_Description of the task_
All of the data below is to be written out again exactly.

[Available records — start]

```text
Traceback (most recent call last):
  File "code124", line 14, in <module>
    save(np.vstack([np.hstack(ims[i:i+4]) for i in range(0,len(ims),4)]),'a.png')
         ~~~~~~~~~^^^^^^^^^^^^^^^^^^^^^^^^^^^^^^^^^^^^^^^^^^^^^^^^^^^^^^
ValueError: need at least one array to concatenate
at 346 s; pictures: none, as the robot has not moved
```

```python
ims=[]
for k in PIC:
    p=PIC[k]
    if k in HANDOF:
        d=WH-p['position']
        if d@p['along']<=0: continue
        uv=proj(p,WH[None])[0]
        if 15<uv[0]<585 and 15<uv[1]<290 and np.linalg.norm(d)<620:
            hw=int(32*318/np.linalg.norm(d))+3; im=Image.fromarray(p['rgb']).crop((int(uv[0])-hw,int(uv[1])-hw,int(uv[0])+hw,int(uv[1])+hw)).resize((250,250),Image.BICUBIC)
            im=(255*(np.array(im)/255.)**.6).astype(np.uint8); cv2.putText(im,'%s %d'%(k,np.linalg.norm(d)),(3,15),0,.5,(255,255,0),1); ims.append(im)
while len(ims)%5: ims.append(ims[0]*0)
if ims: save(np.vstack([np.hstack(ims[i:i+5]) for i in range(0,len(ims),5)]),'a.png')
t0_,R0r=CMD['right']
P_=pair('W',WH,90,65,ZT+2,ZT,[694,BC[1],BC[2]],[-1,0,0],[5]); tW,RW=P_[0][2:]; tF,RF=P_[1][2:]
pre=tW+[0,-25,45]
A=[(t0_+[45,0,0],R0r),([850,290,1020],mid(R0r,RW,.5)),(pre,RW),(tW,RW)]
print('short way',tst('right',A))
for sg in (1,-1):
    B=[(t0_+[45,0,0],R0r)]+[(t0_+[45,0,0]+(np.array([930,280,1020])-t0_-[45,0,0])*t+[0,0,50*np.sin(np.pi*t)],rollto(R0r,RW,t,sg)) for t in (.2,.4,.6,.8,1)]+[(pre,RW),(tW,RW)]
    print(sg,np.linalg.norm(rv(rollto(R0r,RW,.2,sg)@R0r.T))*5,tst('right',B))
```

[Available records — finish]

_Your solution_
```text
Traceback (most recent call last):
  File "code124", line 14, in <module>
    save(np.vstack([np.hstack(ims[i:i+4]) for i in range(0,len(ims),4)]),'a.png')
         ~~~~~~~~~^^^^^^^^^^^^^^^^^^^^^^^^^^^^^^^^^^^^^^^^^^^^^^^^^^^^^^
ValueError: need at least one array to concatenate
at 346 s; pictures: none, as the robot has not moved
```

```python
ims=[]
for k in PIC:
    p=PIC[k]
    if k in HANDOF:
        d=WH-p['position']
        if d@p['along']<=0: continue
        uv=proj(p,WH[None])[0]
        if 15<uv[0]<585 and 15<uv[1]<290 and np.linalg.norm(d)<620:
            hw=int(32*318/np.linalg.norm(d))+3; im=Image.fromarray(p['rgb']).crop((int(uv[0])-hw,int(uv[1])-hw,int(uv[0])+hw,int(uv[1])+hw)).resize((250,250),Image.BICUBIC)
            im=(255*(np.array(im)/255.)**.6).astype(np.uint8); cv2.putText(im,'%s %d'%(k,np.linalg.norm(d)),(3,15),0,.5,(255,255,0),1); ims.append(im)
while len(ims)%5: ims.append(ims[0]*0)
if ims: save(np.vstack([np.hstack(ims[i:i+5]) for i in range(0,len(ims),5)]),'a.png')
t0_,R0r=CMD['right']
P_=pair('W',WH,90,65,ZT+2,ZT,[694,BC[1],BC[2]],[-1,0,0],[5]); tW,RW=P_[0][2:]; tF,RF=P_[1][2:]
pre=tW+[0,-25,45]
A=[(t0_+[45,0,0],R0r),([850,290,1020],mid(R0r,RW,.5)),(pre,RW),(tW,RW)]
print('short way',tst('right',A))
for sg in (1,-1):
    B=[(t0_+[45,0,0],R0r)]+[(t0_+[45,0,0]+(np.array([930,280,1020])-t0_-[45,0,0])*t+[0,0,50*np.sin(np.pi*t)],rollto(R0r,RW,t,sg)) for t in (.2,.4,.6,.8,1)]+[(pre,RW),(tW,RW)]
    print(sg,np.linalg.norm(rv(rollto(R0r,RW,.2,sg)@R0r.T))*5,tst('right',B))
```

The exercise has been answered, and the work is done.